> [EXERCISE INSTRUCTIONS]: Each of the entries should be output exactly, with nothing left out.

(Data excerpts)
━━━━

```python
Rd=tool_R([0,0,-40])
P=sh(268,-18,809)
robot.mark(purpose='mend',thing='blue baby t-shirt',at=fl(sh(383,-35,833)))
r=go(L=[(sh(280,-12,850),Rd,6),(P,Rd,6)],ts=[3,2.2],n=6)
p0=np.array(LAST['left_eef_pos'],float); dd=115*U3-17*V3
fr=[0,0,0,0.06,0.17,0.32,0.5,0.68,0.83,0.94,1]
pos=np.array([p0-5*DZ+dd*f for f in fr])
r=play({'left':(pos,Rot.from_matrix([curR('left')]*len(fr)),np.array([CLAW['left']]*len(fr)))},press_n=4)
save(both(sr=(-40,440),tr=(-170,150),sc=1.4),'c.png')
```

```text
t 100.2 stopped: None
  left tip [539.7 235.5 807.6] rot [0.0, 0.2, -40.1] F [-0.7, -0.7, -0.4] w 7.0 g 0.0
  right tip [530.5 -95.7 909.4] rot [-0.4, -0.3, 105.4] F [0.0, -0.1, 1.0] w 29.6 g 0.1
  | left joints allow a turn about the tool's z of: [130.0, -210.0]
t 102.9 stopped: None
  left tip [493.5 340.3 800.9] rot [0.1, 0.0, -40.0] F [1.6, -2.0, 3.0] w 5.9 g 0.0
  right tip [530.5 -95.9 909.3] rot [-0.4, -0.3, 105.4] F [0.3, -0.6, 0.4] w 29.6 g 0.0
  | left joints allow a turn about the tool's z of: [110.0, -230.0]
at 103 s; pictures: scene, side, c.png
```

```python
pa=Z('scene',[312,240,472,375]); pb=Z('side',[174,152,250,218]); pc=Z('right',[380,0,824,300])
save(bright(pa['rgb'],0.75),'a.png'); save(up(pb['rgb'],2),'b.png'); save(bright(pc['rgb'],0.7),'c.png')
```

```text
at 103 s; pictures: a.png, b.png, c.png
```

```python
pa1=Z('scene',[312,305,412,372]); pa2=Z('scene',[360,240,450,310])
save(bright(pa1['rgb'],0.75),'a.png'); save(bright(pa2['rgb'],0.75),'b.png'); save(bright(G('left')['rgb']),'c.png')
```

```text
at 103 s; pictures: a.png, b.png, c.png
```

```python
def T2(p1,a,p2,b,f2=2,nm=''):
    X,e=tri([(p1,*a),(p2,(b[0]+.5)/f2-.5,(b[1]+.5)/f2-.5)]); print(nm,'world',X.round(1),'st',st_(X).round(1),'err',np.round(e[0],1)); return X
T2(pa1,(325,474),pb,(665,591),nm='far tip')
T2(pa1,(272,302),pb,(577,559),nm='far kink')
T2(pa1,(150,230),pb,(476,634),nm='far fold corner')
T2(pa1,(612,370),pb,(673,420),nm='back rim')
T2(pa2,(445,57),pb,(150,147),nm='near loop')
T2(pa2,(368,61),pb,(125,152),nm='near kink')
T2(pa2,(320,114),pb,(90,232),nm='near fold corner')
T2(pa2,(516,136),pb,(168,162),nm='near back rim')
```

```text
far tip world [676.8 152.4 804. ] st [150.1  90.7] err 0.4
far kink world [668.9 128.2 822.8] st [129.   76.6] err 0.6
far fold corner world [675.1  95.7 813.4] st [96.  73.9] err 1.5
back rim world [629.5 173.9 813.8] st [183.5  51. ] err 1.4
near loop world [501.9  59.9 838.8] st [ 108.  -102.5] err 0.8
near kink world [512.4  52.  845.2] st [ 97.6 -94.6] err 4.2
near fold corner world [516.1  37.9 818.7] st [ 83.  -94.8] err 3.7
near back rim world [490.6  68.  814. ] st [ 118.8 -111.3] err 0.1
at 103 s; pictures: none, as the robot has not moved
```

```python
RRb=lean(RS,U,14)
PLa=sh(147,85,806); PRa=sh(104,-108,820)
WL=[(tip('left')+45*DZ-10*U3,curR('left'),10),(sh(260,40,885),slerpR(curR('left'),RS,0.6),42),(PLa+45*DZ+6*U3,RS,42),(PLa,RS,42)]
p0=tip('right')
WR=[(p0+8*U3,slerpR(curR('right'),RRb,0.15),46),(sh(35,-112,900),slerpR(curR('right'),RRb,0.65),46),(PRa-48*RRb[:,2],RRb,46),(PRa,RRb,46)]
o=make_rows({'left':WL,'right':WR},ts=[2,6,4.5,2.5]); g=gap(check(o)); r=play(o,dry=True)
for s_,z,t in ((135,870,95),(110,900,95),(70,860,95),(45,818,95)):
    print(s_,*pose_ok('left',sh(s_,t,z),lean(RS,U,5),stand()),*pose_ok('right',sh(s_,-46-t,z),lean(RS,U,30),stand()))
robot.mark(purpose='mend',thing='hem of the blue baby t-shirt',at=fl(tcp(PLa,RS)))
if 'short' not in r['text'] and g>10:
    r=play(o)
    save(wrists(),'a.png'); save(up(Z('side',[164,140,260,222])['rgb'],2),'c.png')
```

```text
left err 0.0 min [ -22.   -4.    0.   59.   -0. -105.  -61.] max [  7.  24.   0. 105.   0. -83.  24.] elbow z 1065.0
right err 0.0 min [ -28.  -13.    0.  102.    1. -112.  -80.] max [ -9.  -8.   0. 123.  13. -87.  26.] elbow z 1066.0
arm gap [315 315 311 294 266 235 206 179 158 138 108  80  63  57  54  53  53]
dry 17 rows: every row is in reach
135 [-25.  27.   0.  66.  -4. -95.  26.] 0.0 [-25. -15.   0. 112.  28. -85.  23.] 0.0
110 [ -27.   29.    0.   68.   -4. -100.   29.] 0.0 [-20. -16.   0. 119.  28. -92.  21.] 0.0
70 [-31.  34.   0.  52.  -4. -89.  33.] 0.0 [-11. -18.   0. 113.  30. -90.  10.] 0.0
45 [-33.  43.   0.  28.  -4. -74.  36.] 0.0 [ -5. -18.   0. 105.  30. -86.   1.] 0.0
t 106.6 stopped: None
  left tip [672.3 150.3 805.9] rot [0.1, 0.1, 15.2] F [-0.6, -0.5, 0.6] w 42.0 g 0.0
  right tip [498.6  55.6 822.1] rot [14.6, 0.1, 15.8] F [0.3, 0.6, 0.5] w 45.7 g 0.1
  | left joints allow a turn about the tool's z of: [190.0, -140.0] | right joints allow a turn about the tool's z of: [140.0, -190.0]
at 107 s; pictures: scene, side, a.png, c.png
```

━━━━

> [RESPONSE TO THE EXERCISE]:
```python
Rd=tool_R([0,0,-40])
P=sh(268,-18,809)
robot.mark(purpose='mend',thing='blue baby t-shirt',at=fl(sh(383,-35,833)))
r=go(L=[(sh(280,-12,850),Rd,6),(P,Rd,6)],ts=[3,2.2],n=6)
p0=np.array(LAST['left_eef_pos'],float); dd=115*U3-17*V3
fr=[0,0,0,0.06,0.17,0.32,0.5,0.68,0.83,0.94,1]
pos=np.array([p0-5*DZ+dd*f for f in fr])
r=play({'left':(pos,Rot.from_matrix([curR('left')]*len(fr)),np.array([CLAW['left']]*len(fr)))},press_n=4)
save(both(sr=(-40,440),tr=(-170,150),sc=1.4),'c.png')
```

```text
t 100.2 stopped: None
  left tip [539.7 235.5 807.6] rot [0.0, 0.2, -40.1] F [-0.7, -0.7, -0.4] w 7.0 g 0.0
  right tip [530.5 -95.7 909.4] rot [-0.4, -0.3, 105.4] F [0.0, -0.1, 1.0] w 29.6 g 0.1
  | left joints allow a turn about the tool's z of: [130.0, -210.0]
t 102.9 stopped: None
  left tip [493.5 340.3 800.9] rot [0.1, 0.0, -40.0] F [1.6, -2.0, 3.0] w 5.9 g 0.0
  right tip [530.5 -95.9 909.3] rot [-0.4, -0.3, 105.4] F [0.3, -0.6, 0.4] w 29.6 g 0.0
  | left joints allow a turn about the tool's z of: [110.0, -230.0]
at 103 s; pictures: scene, side, c.png
```

```python
pa=Z('scene',[312,240,472,375]); pb=Z('side',[174,152,250,218]); pc=Z('right',[380,0,824,300])
save(bright(pa['rgb'],0.75),'a.png'); save(up(pb['rgb'],2),'b.png'); save(bright(pc['rgb'],0.7),'c.png')
```

```text
at 103 s; pictures: a.png, b.png, c.png
```

```python
pa1=Z('scene',[312,305,412,372]); pa2=Z('scene',[360,240,450,310])
save(bright(pa1['rgb'],0.75),'a.png'); save(bright(pa2['rgb'],0.75),'b.png'); save(bright(G('left')['rgb']),'c.png')
```

```text
at 103 s; pictures: a.png, b.png, c.png
```

```python
def T2(p1,a,p2,b,f2=2,nm=''):
    X,e=tri([(p1,*a),(p2,(b[0]+.5)/f2-.5,(b[1]+.5)/f2-.5)]); print(nm,'world',X.round(1),'st',st_(X).round(1),'err',np.round(e[0],1)); return X
T2(pa1,(325,474),pb,(665,591),nm='far tip')
T2(pa1,(272,302),pb,(577,559),nm='far kink')
T2(pa1,(150,230),pb,(476,634),nm='far fold corner')
T2(pa1,(612,370),pb,(673,420),nm='back rim')
T2(pa2,(445,57),pb,(150,147),nm='near loop')
T2(pa2,(368,61),pb,(125,152),nm='near kink')
T2(pa2,(320,114),pb,(90,232),nm='near fold corner')
T2(pa2,(516,136),pb,(168,162),nm='near back rim')
```

```text
far tip world [676.8 152.4 804. ] st [150.1  90.7] err 0.4
far kink world [668.9 128.2 822.8] st [129.   76.6] err 0.6
far fold corner world [675.1  95.7 813.4] st [96.  73.9] err 1.5
back rim world [629.5 173.9 813.8] st [183.5  51. ] err 1.4
near loop world [501.9  59.9 838.8] st [ 108.  -102.5] err 0.8
near kink world [512.4  52.  845.2] st [ 97.6 -94.6] err 4.2
near fold corner world [516.1  37.9 818.7] st [ 83.  -94.8] err 3.7
near back rim world [490.6  68.  814. ] st [ 118.8 -111.3] err 0.1
at 103 s; pictures: none, as the robot has not moved
```

```python
RRb=lean(RS,U,14)
PLa=sh(147,85,806); PRa=sh(104,-108,820)
WL=[(tip('left')+45*DZ-10*U3,curR('left'),10),(sh(260,40,885),slerpR(curR('left'),RS,0.6),42),(PLa+45*DZ+6*U3,RS,42),(PLa,RS,42)]
p0=tip('right')
WR=[(p0+8*U3,slerpR(curR('right'),RRb,0.15),46),(sh(35,-112,900),slerpR(curR('right'),RRb,0.65),46),(PRa-48*RRb[:,2],RRb,46),(PRa,RRb,46)]
o=make_rows({'left':WL,'right':WR},ts=[2,6,4.5,2.5]); g=gap(check(o)); r=play(o,dry=True)
for s_,z,t in ((135,870,95),(110,900,95),(70,860,95),(45,818,95)):
    print(s_,*pose_ok('left',sh(s_,t,z),lean(RS,U,5),stand()),*pose_ok('right',sh(s_,-46-t,z),lean(RS,U,30),stand()))
robot.mark(purpose='mend',thing='hem of the blue baby t-shirt',at=fl(tcp(PLa,RS)))
if 'short' not in r['text'] and g>10:
    r=play(o)
    save(wrists(),'a.png'); save(up(Z('side',[164,140,260,222])['rgb'],2),'c.png')
```

```text
left err 0.0 min [ -22.   -4.    0.   59.   -0. -105.  -61.] max [  7.  24.   0. 105.   0. -83.  24.] elbow z 1065.0
right err 0.0 min [ -28.  -13.    0.  102.    1. -112.  -80.] max [ -9.  -8.   0. 123.  13. -87.  26.] elbow z 1066.0
arm gap [315 315 311 294 266 235 206 179 158 138 108  80  63  57  54  53  53]
dry 17 rows: every row is in reach
135 [-25.  27.   0.  66.  -4. -95.  26.] 0.0 [-25. -15.   0. 112.  28. -85.  23.] 0.0
110 [ -27.   29.    0.   68.   -4. -100.   29.] 0.0 [-20. -16.   0. 119.  28. -92.  21.] 0.0
70 [-31.  34.   0.  52.  -4. -89.  33.] 0.0 [-11. -18.   0. 113.  30. -90.  10.] 0.0
45 [-33.  43.   0.  28.  -4. -74.  36.] 0.0 [ -5. -18.   0. 105.  30. -86.   1.] 0.0
t 106.6 stopped: None
  left tip [672.3 150.3 805.9] rot [0.1, 0.1, 15.2] F [-0.6, -0.5, 0.6] w 42.0 g 0.0
  right tip [498.6  55.6 822.1] rot [14.6, 0.1, 15.8] F [0.3, 0.6, 0.5] w 45.7 g 0.1
  | left joints allow a turn about the tool's z of: [190.0, -140.0] | right joints allow a turn about the tool's z of: [140.0, -190.0]
at 107 s; pictures: scene, side, a.png, c.png
```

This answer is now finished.